Sound communications are consistent, clear, vivid, articulate, intelligent and honest. They reflect what an organization truly is and what it stands for, not what it isn’t or what it wants to be.

 

Take Dubai.

What has characterised Dubai communications is a continuously increasing sophistication, genuinely deep strategic thinking, visual and editorial eloquence and crystal clarity. Dubai’s masterful communications have played a major role in building this dynamic city into one of the world’s most exciting and sought after destinations and an evocative household name around the world.
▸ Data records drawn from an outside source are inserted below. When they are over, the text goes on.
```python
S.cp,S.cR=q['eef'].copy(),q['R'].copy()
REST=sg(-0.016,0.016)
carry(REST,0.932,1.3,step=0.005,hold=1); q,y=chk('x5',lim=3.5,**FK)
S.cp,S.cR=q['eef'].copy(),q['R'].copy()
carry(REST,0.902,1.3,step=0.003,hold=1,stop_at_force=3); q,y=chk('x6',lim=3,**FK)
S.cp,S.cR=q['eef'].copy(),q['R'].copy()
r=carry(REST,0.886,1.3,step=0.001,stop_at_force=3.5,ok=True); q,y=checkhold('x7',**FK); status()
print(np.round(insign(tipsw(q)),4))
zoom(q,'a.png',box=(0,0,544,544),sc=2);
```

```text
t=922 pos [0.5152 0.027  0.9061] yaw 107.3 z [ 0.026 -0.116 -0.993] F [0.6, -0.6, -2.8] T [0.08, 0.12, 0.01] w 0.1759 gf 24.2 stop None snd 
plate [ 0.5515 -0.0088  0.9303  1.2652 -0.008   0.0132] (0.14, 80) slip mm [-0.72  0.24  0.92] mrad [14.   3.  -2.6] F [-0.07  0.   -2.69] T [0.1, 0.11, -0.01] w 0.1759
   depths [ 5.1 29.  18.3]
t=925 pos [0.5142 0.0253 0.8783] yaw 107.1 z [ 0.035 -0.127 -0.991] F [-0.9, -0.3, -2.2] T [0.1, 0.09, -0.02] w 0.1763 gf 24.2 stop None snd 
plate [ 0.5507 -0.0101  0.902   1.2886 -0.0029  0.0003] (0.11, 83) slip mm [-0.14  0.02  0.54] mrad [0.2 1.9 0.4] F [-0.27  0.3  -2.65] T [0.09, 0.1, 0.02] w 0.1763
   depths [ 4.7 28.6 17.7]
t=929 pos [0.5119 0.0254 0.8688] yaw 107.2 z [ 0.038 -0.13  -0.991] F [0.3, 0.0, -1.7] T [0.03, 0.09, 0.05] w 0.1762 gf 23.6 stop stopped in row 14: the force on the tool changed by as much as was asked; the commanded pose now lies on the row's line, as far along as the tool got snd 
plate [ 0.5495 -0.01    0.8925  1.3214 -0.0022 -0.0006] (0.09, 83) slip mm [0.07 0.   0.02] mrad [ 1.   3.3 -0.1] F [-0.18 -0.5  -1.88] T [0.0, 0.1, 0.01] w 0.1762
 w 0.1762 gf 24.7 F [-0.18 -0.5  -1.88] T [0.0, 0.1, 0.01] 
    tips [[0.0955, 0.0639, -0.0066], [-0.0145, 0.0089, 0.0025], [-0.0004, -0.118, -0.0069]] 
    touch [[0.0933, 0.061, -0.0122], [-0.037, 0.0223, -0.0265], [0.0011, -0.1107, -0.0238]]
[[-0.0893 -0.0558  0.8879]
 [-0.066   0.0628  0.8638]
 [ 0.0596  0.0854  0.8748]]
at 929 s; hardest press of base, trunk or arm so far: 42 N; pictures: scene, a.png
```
The communications delivered on Dubai’s successful bid for the Expo 2020 were incredibly detailed and incredibly impressive: website, newsletters, features, news releases, films, everything! The work that went into this landmark project and the communication about it was absolutely mind-blowing, from the conceptual designs, rationale and awesome range of truly persuasive endorsements from thought leaders from around the world.

Watching all this made the selection of Dubai seem like an inevitability, a foregone conclusion – a no-brainer.

But there is something fundamental to this process that organisations and their communications teams can learn from. Dubai delivers. The booming retail landscape, the perpetually transforming civic infrastructure, the Metro, the landmarks, the cityscape, the expanding tourism development, the festivals, the celebrations, the spectacular events, have made Dubai a world-class destination. The hype is backed up by hard facts.

Now that celebrations have subsided, the Expo 2020 is no longer an aspiration but a big, looming fact. The hard graft of bringing this brilliantly conceived world event to life is already on course.

Much of what will be happening over the next seven years will be taking place behind the scenes, behind closed doors and behind hoardings. What we will see is what is communicated to us and there is no doubt that communications played an essential role in making Dubai the first Arab city ever to host a World Expo.

You can bet that all the planners involved in this together are focused on delivering Dubai’s promise “to astonish the world in 2020”, and not the publicity that will most certainly come later on.

Building a strong communications profile is very much like building an Expo. It takes time, investment, planning, brilliant design, the best materials and expert contractors to bring it to life.

But without a quality brand, product or service to communicate, you’re stuck with the sow’s ear. So the lesson here is, be like Dubai, and make sure you have the silk purse first and then let the world know about it.

 

— The writer is vice-president – network affairs and UAE managing director at TRACCS Public Relations.